Не упомянут Бату и в послании германскому королю Конраду IV, направленном в 1241 г. венгерским королем Белой IV, против которого Бату сражался у Шайо. Почему? Ведь Бату еще до сражения неоднократно направлял Беле послания — и великого хана, и свои собственные. Возможное объяснение отсутствия сведений о Бату в королевском послании позволяет найти его текст: «Ибо Он, по чьему приказанию управляется мир, из-за грехов людских, как мы твердо верим, допустил, что свирепые народы, называющие себя татарами, пришли с востока, как саранча из пустыни, и опустошили Великую Венгрию, Булгарию, Куманию и Россию, а также Польшу и Моравию... А так как мы сопротивлялись не без больших потерь в людях и имуществе, судьба была снова неблагосклонна к нам.
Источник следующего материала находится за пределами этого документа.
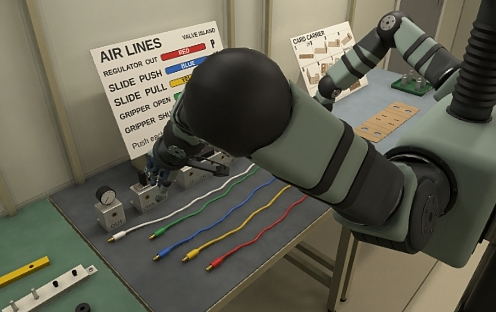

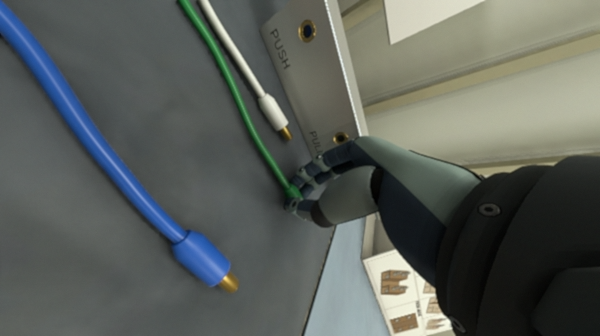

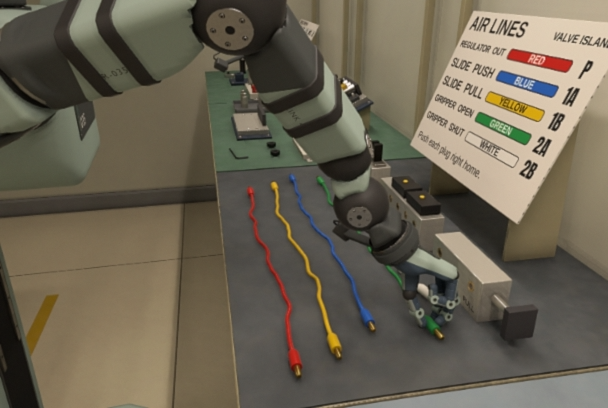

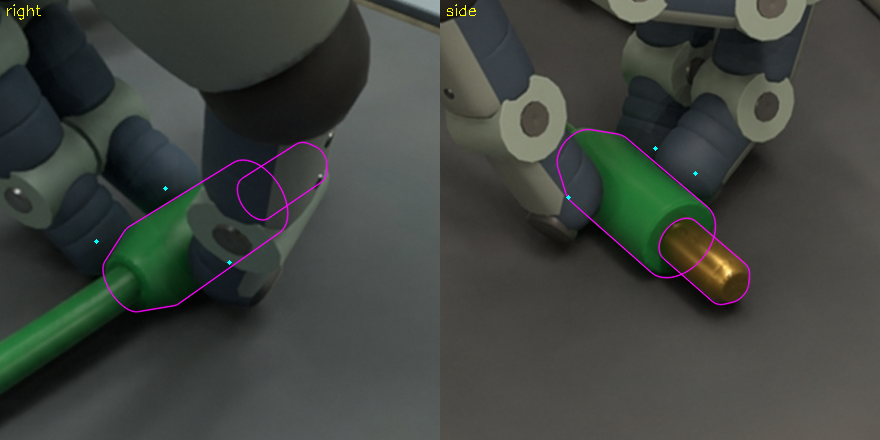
Тот, к кому мы забросили якорь нашей надежды, заставил нас, из-за грехов наших, понести поражение» [Goeckenjan 1985]. Как видим, в письме ярко отражены традиционные для западноевропейского общества того времени апокалиптические мотивы, нашествие монголов рассматривалось как кара господня, а их войско сравнивалось с саранчой. Видимо, в глазах европейцев оно представляло собой безликую угрожающую толпу, в которой не имело смысла выявлять отдельных предводителей,
В еще одном документе — письме германского императора Фридриха II Гогенштауфена королю Англии Генриху III Плантагенету, дошедшем до нас в составе «Великой хроники» Матфея Парижского, имя Бату также отсутствует. Император ссылается на информацию, полученную от Стефана II, епископа Вацского, который был отправлен в Германию королем Белой IV. Благодаря сведениям венгерского прелата император сумел весьма подробно описать действия монголов — от разгрома кипчаков («куманов») и русских до вторжения в Польшу и Венгрию. В письме присутствует такая строка: «Однако он имеет повелителя, за которым следует, которому послушно повинуется и [которого] почитает и величает богом на земле» [Матфей Парижский 1997, с. 276]. Полагаю, имеется в виду именно Бату — речь идет о предводителе, за которым монголы следовали, а не о великом хане, находившемся в своей столице. Но имени «повелителя» Фридрих II все же не называет, хотя должен был бы узнать его от посланца венгерского короля, а уж тем более — если бы сам состоял с ним в «переписке», на которой настаивал Л. Н. Гумилев!